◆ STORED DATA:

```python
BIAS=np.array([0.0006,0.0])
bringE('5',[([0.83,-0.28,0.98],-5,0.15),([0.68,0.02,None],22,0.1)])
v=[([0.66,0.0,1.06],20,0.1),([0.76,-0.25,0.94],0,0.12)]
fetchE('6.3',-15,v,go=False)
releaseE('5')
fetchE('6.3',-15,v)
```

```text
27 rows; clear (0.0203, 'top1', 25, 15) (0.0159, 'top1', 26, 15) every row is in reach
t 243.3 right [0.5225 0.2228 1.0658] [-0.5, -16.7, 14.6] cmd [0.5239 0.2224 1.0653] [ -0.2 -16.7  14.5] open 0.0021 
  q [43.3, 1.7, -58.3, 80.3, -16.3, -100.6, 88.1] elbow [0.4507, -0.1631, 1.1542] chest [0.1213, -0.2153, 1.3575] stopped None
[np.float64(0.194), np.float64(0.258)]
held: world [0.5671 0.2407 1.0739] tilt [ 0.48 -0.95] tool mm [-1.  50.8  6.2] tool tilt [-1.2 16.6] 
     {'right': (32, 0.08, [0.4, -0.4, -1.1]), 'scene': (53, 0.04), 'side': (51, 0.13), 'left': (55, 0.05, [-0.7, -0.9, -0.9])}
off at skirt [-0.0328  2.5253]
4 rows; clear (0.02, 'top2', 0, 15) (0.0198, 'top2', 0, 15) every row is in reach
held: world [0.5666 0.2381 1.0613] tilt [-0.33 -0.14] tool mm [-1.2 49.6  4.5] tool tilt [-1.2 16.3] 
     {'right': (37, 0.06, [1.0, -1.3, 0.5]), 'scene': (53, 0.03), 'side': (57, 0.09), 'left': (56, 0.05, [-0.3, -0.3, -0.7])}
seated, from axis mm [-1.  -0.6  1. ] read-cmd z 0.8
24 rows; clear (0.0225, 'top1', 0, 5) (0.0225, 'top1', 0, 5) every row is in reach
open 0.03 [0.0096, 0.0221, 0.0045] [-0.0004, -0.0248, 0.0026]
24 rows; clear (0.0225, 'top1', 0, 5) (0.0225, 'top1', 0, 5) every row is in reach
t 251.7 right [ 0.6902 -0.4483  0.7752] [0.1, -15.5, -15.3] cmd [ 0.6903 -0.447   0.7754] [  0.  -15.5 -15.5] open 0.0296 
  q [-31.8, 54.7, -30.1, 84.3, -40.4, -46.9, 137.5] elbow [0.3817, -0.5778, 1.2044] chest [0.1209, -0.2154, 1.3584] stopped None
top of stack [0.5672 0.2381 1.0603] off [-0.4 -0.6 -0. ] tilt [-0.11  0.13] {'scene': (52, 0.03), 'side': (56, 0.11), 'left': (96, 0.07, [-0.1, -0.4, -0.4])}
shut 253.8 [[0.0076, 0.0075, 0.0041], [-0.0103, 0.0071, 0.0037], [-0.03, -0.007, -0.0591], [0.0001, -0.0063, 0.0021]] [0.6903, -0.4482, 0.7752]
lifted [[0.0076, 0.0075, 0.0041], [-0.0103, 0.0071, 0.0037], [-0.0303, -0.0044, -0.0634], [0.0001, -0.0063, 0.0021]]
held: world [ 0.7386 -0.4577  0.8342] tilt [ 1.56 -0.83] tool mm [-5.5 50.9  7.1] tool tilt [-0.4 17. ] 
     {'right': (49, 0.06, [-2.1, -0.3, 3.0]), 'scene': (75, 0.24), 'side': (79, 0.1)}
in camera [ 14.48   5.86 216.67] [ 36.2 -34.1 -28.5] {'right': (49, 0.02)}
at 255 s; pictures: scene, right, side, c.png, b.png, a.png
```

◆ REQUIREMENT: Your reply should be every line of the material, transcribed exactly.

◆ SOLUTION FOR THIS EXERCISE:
```python
BIAS=np.array([0.0006,0.0])
bringE('5',[([0.83,-0.28,0.98],-5,0.15),([0.68,0.02,None],22,0.1)])
v=[([0.66,0.0,1.06],20,0.1),([0.76,-0.25,0.94],0,0.12)]
fetchE('6.3',-15,v,go=False)
releaseE('5')
fetchE('6.3',-15,v)
```

```text
27 rows; clear (0.0203, 'top1', 25, 15) (0.0159, 'top1', 26, 15) every row is in reach
t 243.3 right [0.5225 0.2228 1.0658] [-0.5, -16.7, 14.6] cmd [0.5239 0.2224 1.0653] [ -0.2 -16.7  14.5] open 0.0021 
  q [43.3, 1.7, -58.3, 80.3, -16.3, -100.6, 88.1] elbow [0.4507, -0.1631, 1.1542] chest [0.1213, -0.2153, 1.3575] stopped None
[np.float64(0.194), np.float64(0.258)]
held: world [0.5671 0.2407 1.0739] tilt [ 0.48 -0.95] tool mm [-1.  50.8  6.2] tool tilt [-1.2 16.6] 
     {'right': (32, 0.08, [0.4, -0.4, -1.1]), 'scene': (53, 0.04), 'side': (51, 0.13), 'left': (55, 0.05, [-0.7, -0.9, -0.9])}
off at skirt [-0.0328  2.5253]
4 rows; clear (0.02, 'top2', 0, 15) (0.0198, 'top2', 0, 15) every row is in reach
held: world [0.5666 0.2381 1.0613] tilt [-0.33 -0.14] tool mm [-1.2 49.6  4.5] tool tilt [-1.2 16.3] 
     {'right': (37, 0.06, [1.0, -1.3, 0.5]), 'scene': (53, 0.03), 'side': (57, 0.09), 'left': (56, 0.05, [-0.3, -0.3, -0.7])}
seated, from axis mm [-1.  -0.6  1. ] read-cmd z 0.8
24 rows; clear (0.0225, 'top1', 0, 5) (0.0225, 'top1', 0, 5) every row is in reach
open 0.03 [0.0096, 0.0221, 0.0045] [-0.0004, -0.0248, 0.0026]
24 rows; clear (0.0225, 'top1', 0, 5) (0.0225, 'top1', 0, 5) every row is in reach
t 251.7 right [ 0.6902 -0.4483  0.7752] [0.1, -15.5, -15.3] cmd [ 0.6903 -0.447   0.7754] [  0.  -15.5 -15.5] open 0.0296 
  q [-31.8, 54.7, -30.1, 84.3, -40.4, -46.9, 137.5] elbow [0.3817, -0.5778, 1.2044] chest [0.1209, -0.2154, 1.3584] stopped None
top of stack [0.5672 0.2381 1.0603] off [-0.4 -0.6 -0. ] tilt [-0.11  0.13] {'scene': (52, 0.03), 'side': (56, 0.11), 'left': (96, 0.07, [-0.1, -0.4, -0.4])}
shut 253.8 [[0.0076, 0.0075, 0.0041], [-0.0103, 0.0071, 0.0037], [-0.03, -0.007, -0.0591], [0.0001, -0.0063, 0.0021]] [0.6903, -0.4482, 0.7752]
lifted [[0.0076, 0.0075, 0.0041], [-0.0103, 0.0071, 0.0037], [-0.0303, -0.0044, -0.0634], [0.0001, -0.0063, 0.0021]]
held: world [ 0.7386 -0.4577  0.8342] tilt [ 1.56 -0.83] tool mm [-5.5 50.9  7.1] tool tilt [-0.4 17. ] 
     {'right': (49, 0.06, [-2.1, -0.3, 3.0]), 'scene': (75, 0.24), 'side': (79, 0.1)}
in camera [ 14.48   5.86 216.67] [ 36.2 -34.1 -28.5] {'right': (49, 0.02)}
at 255 s; pictures: scene, right, side, c.png, b.png, a.png
```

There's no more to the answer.